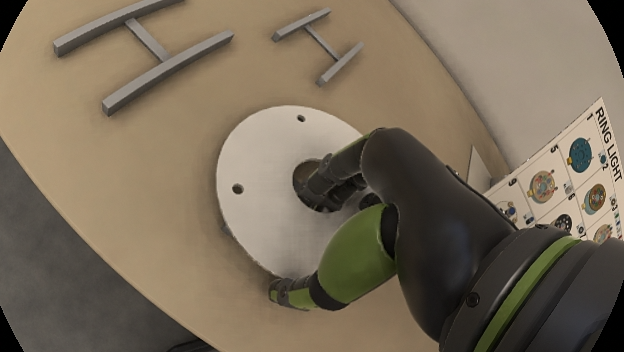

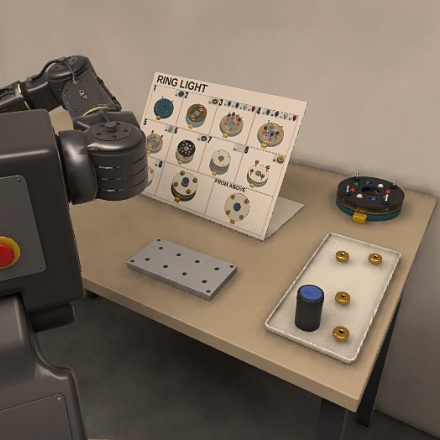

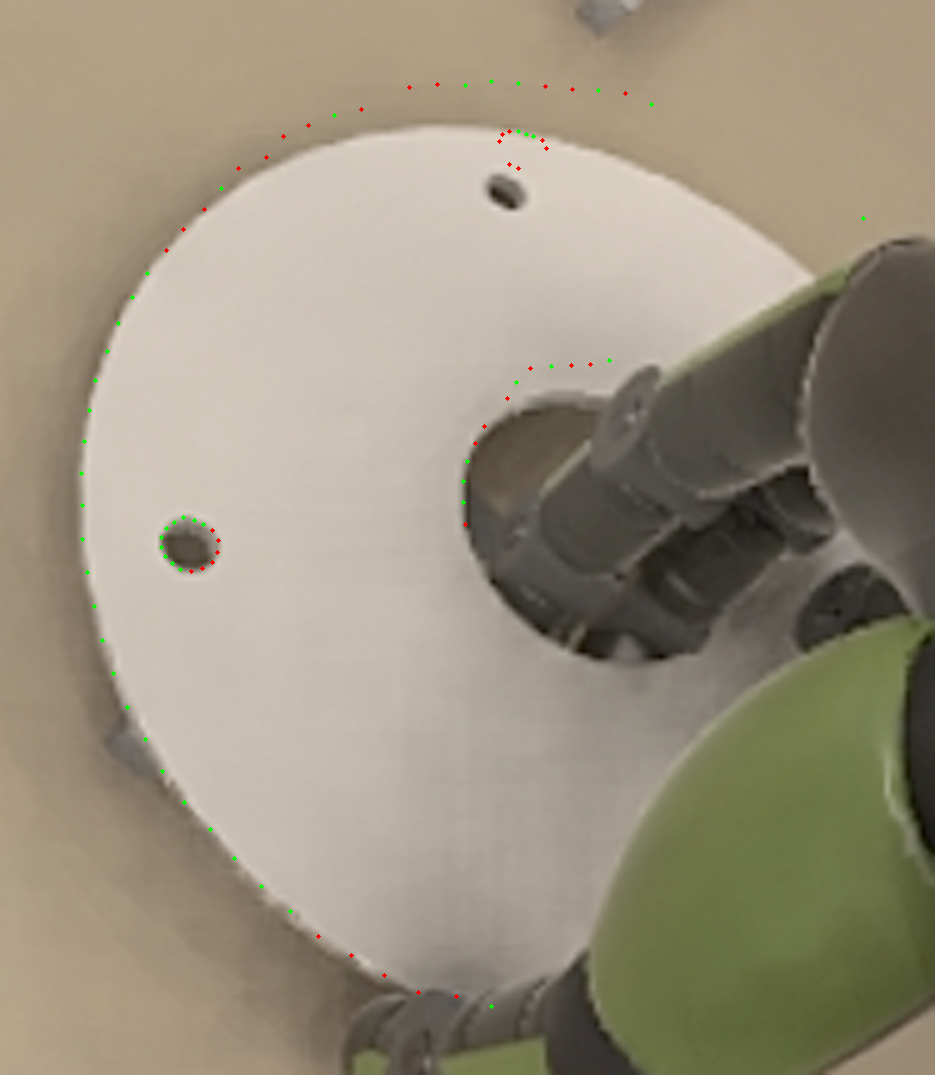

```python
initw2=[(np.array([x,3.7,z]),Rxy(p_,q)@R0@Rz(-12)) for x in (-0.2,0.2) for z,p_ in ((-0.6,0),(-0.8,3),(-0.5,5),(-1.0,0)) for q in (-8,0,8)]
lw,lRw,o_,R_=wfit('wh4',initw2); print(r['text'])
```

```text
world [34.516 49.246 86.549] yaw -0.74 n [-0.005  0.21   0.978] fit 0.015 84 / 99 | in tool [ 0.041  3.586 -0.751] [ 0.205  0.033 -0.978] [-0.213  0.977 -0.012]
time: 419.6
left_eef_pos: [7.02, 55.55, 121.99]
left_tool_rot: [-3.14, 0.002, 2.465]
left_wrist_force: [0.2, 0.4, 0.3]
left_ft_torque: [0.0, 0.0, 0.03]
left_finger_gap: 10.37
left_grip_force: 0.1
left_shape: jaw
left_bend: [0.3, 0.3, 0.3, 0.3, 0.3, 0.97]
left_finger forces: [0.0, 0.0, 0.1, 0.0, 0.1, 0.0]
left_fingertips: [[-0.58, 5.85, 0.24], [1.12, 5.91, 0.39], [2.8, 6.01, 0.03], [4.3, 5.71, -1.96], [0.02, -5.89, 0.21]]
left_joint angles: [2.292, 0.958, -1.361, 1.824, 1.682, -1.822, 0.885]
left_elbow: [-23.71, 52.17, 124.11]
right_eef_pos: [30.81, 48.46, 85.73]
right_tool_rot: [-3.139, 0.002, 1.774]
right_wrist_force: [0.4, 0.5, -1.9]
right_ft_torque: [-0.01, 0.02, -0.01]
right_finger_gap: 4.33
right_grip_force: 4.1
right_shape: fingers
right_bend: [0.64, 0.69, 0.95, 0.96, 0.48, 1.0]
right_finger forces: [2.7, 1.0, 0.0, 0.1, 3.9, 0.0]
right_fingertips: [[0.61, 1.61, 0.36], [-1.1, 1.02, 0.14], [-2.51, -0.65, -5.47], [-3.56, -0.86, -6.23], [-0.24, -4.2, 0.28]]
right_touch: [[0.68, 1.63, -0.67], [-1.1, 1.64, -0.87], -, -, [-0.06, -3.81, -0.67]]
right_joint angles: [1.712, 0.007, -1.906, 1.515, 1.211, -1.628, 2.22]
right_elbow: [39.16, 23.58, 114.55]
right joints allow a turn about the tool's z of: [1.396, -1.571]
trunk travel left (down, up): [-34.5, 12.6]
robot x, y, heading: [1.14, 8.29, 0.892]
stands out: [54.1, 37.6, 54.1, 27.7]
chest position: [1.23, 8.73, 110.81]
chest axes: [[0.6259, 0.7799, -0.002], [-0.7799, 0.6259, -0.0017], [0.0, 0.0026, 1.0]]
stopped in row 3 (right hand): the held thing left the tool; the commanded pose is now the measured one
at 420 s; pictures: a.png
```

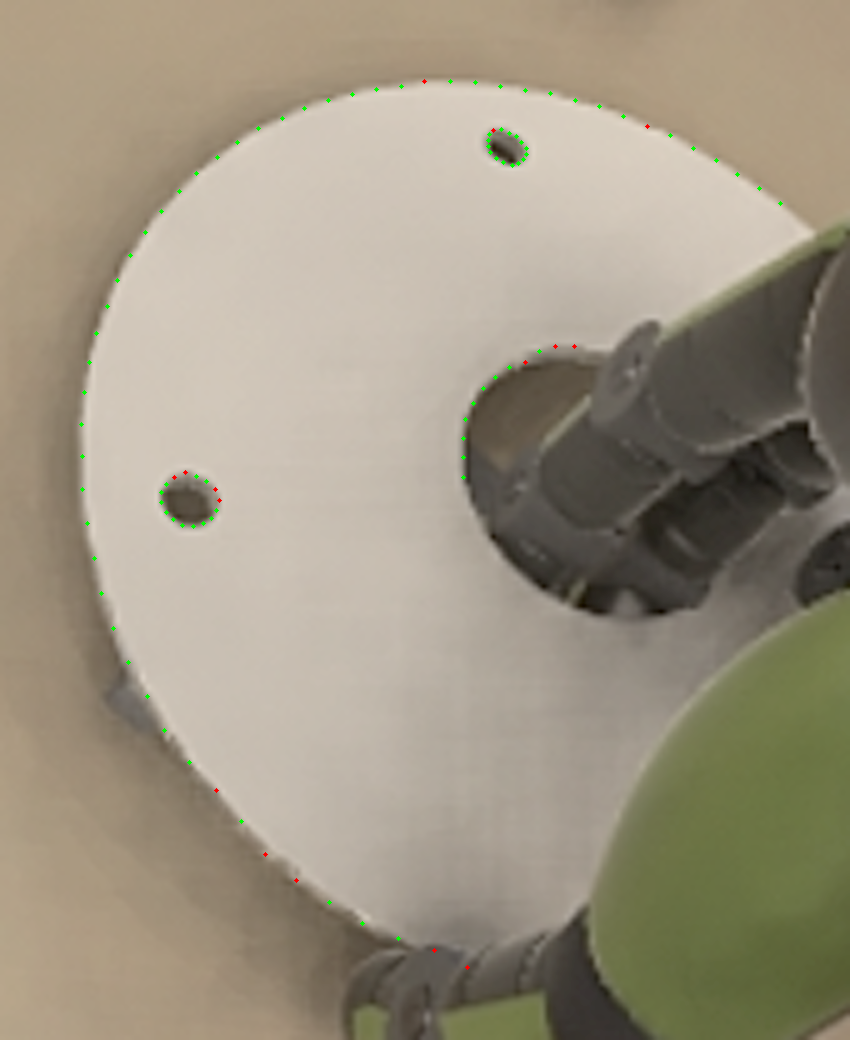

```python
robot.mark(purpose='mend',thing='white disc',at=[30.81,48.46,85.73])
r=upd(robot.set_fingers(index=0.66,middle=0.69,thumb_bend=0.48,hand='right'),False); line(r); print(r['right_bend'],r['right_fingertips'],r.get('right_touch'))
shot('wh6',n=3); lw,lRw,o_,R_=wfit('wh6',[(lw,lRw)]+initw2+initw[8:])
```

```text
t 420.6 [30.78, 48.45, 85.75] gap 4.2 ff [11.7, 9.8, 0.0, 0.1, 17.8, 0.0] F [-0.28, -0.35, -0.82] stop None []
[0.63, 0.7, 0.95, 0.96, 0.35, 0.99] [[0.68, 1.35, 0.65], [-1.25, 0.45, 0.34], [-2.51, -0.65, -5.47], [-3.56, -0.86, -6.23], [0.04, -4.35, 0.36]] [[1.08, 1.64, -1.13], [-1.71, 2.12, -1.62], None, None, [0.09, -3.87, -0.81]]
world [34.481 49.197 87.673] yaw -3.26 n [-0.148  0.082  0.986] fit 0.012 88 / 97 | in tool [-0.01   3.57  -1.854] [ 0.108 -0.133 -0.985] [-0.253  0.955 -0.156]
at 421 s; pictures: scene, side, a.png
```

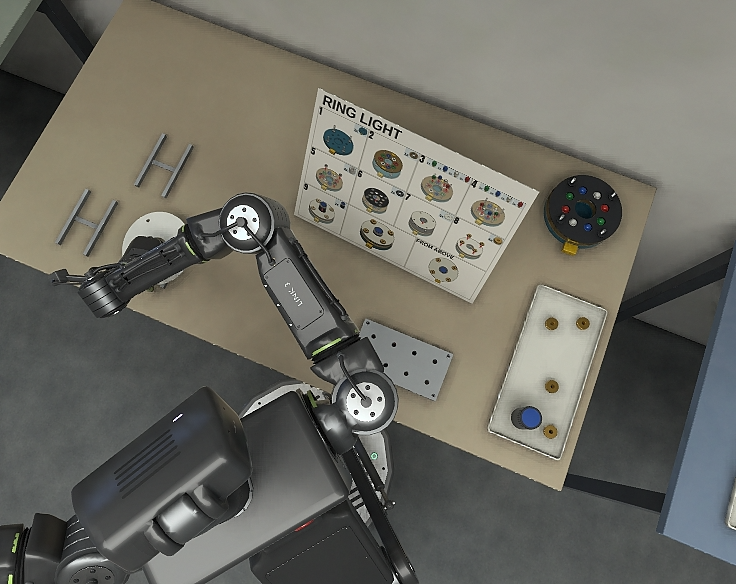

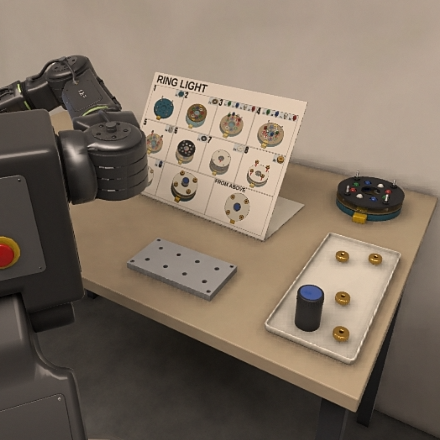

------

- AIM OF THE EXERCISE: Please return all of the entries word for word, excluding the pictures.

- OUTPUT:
```python
initw2=[(np.array([x,3.7,z]),Rxy(p_,q)@R0@Rz(-12)) for x in (-0.2,0.2) for z,p_ in ((-0.6,0),(-0.8,3),(-0.5,5),(-1.0,0)) for q in (-8,0,8)]
lw,lRw,o_,R_=wfit('wh4',initw2); print(r['text'])
```

```text
world [34.516 49.246 86.549] yaw -0.74 n [-0.005  0.21   0.978] fit 0.015 84 / 99 | in tool [ 0.041  3.586 -0.751] [ 0.205  0.033 -0.978] [-0.213  0.977 -0.012]
time: 419.6
left_eef_pos: [7.02, 55.55, 121.99]
left_tool_rot: [-3.14, 0.002, 2.465]
left_wrist_force: [0.2, 0.4, 0.3]
left_ft_torque: [0.0, 0.0, 0.03]
left_finger_gap: 10.37
left_grip_force: 0.1
left_shape: jaw
left_bend: [0.3, 0.3, 0.3, 0.3, 0.3, 0.97]
left_finger forces: [0.0, 0.0, 0.1, 0.0, 0.1, 0.0]
left_fingertips: [[-0.58, 5.85, 0.24], [1.12, 5.91, 0.39], [2.8, 6.01, 0.03], [4.3, 5.71, -1.96], [0.02, -5.89, 0.21]]
left_joint angles: [2.292, 0.958, -1.361, 1.824, 1.682, -1.822, 0.885]
left_elbow: [-23.71, 52.17, 124.11]
right_eef_pos: [30.81, 48.46, 85.73]
right_tool_rot: [-3.139, 0.002, 1.774]
right_wrist_force: [0.4, 0.5, -1.9]
right_ft_torque: [-0.01, 0.02, -0.01]
right_finger_gap: 4.33
right_grip_force: 4.1
right_shape: fingers
right_bend: [0.64, 0.69, 0.95, 0.96, 0.48, 1.0]
right_finger forces: [2.7, 1.0, 0.0, 0.1, 3.9, 0.0]
right_fingertips: [[0.61, 1.61, 0.36], [-1.1, 1.02, 0.14], [-2.51, -0.65, -5.47], [-3.56, -0.86, -6.23], [-0.24, -4.2, 0.28]]
right_touch: [[0.68, 1.63, -0.67], [-1.1, 1.64, -0.87], -, -, [-0.06, -3.81, -0.67]]
right_joint angles: [1.712, 0.007, -1.906, 1.515, 1.211, -1.628, 2.22]
right_elbow: [39.16, 23.58, 114.55]
right joints allow a turn about the tool's z of: [1.396, -1.571]
trunk travel left (down, up): [-34.5, 12.6]
robot x, y, heading: [1.14, 8.29, 0.892]
stands out: [54.1, 37.6, 54.1, 27.7]
chest position: [1.23, 8.73, 110.81]
chest axes: [[0.6259, 0.7799, -0.002], [-0.7799, 0.6259, -0.0017], [0.0, 0.0026, 1.0]]
stopped in row 3 (right hand): the held thing left the tool; the commanded pose is now the measured one
at 420 s; pictures: a.png
```


```python
robot.mark(purpose='mend',thing='white disc',at=[30.81,48.46,85.73])
r=upd(robot.set_fingers(index=0.66,middle=0.69,thumb_bend=0.48,hand='right'),False); line(r); print(r['right_bend'],r['right_fingertips'],r.get('right_touch'))
shot('wh6',n=3); lw,lRw,o_,R_=wfit('wh6',[(lw,lRw)]+initw2+initw[8:])
```

```text
t 420.6 [30.78, 48.45, 85.75] gap 4.2 ff [11.7, 9.8, 0.0, 0.1, 17.8, 0.0] F [-0.28, -0.35, -0.82] stop None []
[0.63, 0.7, 0.95, 0.96, 0.35, 0.99] [[0.68, 1.35, 0.65], [-1.25, 0.45, 0.34], [-2.51, -0.65, -5.47], [-3.56, -0.86, -6.23], [0.04, -4.35, 0.36]] [[1.08, 1.64, -1.13], [-1.71, 2.12, -1.62], None, None, [0.09, -3.87, -0.81]]
world [34.481 49.197 87.673] yaw -3.26 n [-0.148  0.082  0.986] fit 0.012 88 / 97 | in tool [-0.01   3.57  -1.854] [ 0.108 -0.133 -0.985] [-0.253  0.955 -0.156]
at 421 s; pictures: scene, side, a.png
```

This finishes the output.